LXXXV. Daulis.—The situation of ancient Daulis is exceedingly beautiful. It occupied the broad but somewhat uneven summit of a fine massive hill, which rises abruptly from the glens at the eastern foot of Parnassus. Everywhere the sides of the hill—which in the grandeur of its outlines deserves almost to rank as a mountain—are high and steep, except at a single point on the west where a narrow ridge connects it with the main mass of Parnassus. On the south the hill falls away in sheer and lofty precipices of grey rock into a deep romantic glen, the sides of which, where they are not precipitous, are mantled with dark green shrubbery.
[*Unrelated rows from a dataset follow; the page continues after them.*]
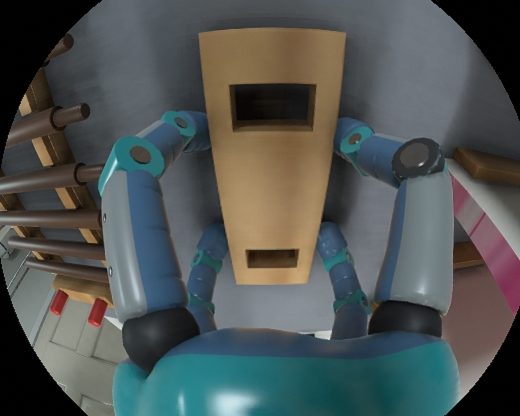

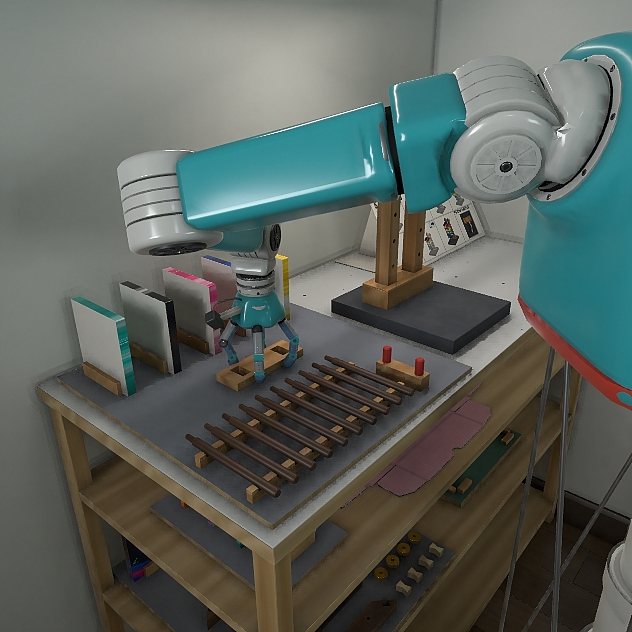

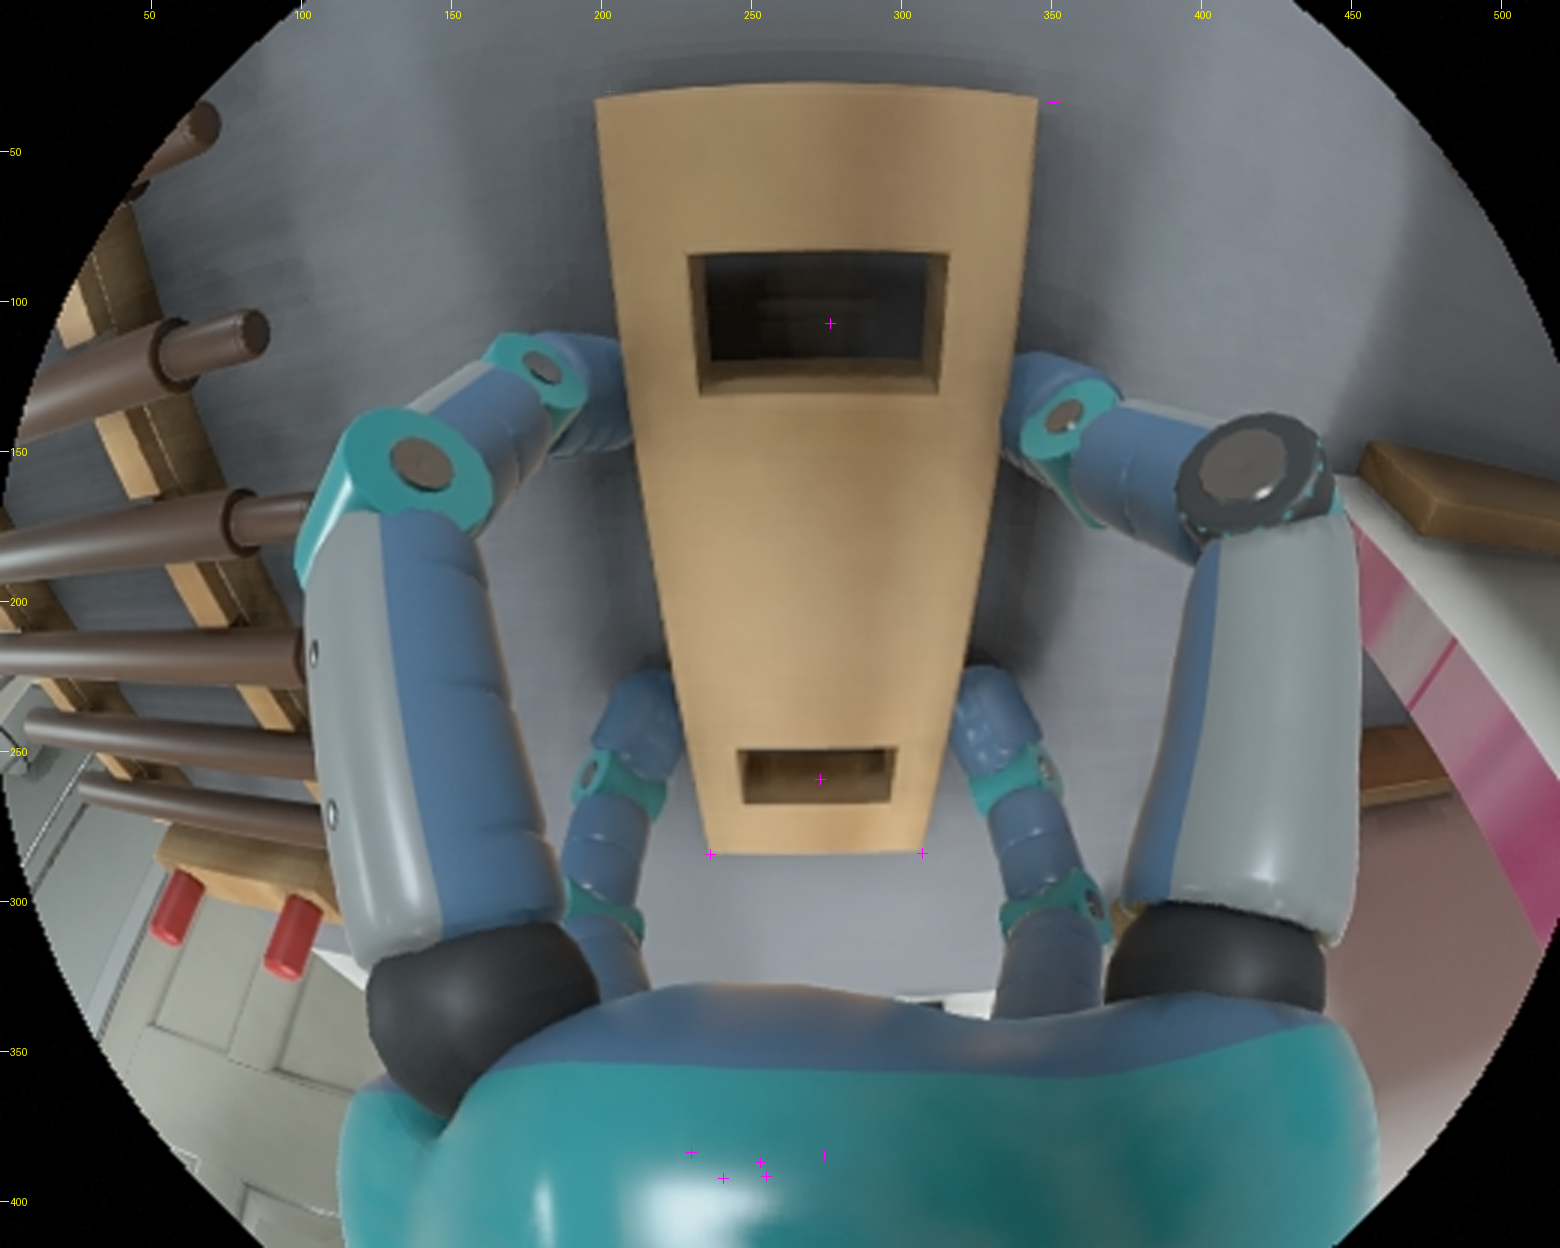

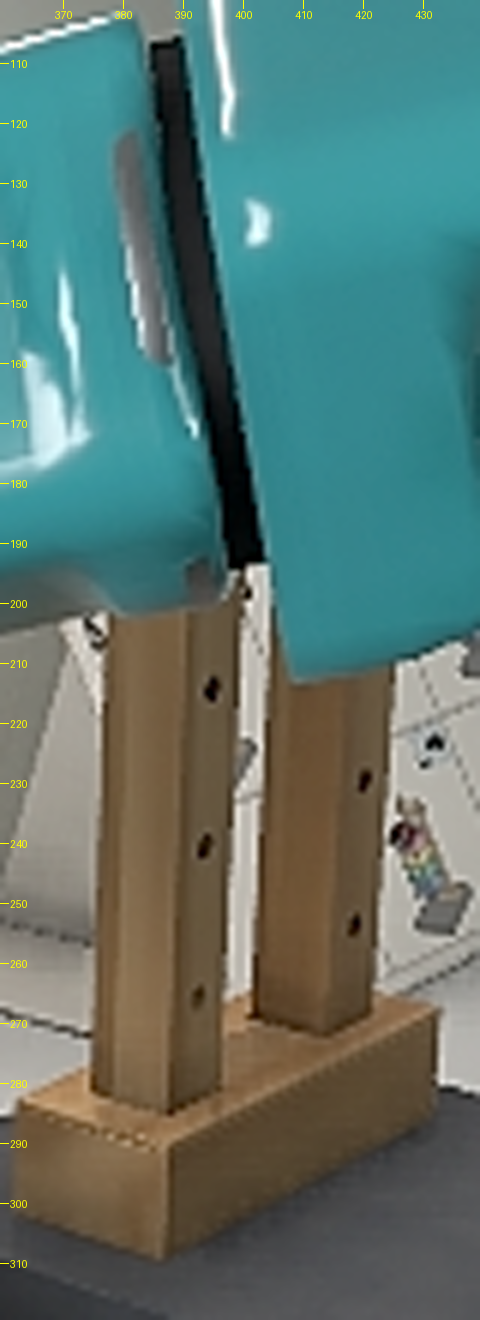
Beyond the ridge to the west soar the immense grey precipitous slopes of Parnassus, mottled here and there with dark pines. High up on its side is seen a white monastery at the mouth of a dark gorge, through which a path ascends to the summit. In the hollow between the hill of Daulis and these great slopes, a mill nestles picturesquely among trees; the water is led to it in a mill-race. Northward the ruined walls of Daulis, here thickly overgrown with ivy and holly-oak, look across a deep dell to the pretty village of Davlia, embowered among trees and gardens on the opposite hill-side. The descent to the valley on this side is steep and bushy, but not precipitous, except where a line of rocks runs obliquely up it on the north-west. Here and there in the valley the last slopes of the hill are terraced and planted with vines. At the eastern foot of the hill begins the great plain—the scene of so many famous battles—which stretches away for miles past the ruins of Panopeus and Chaeronea until at Orchomenus it melts into the still vaster expanse of the Copaic plain. To the south-east, beyond an intervening range of low hills, appears the sharp outline of Helicon. In this direction, at the southern end of the narrow valley which divides these low hills from the mighty steeps of Parnassus, is the famous Cleft Way, where Oedipus is said to have done the dark deed that was the beginning of all his woes.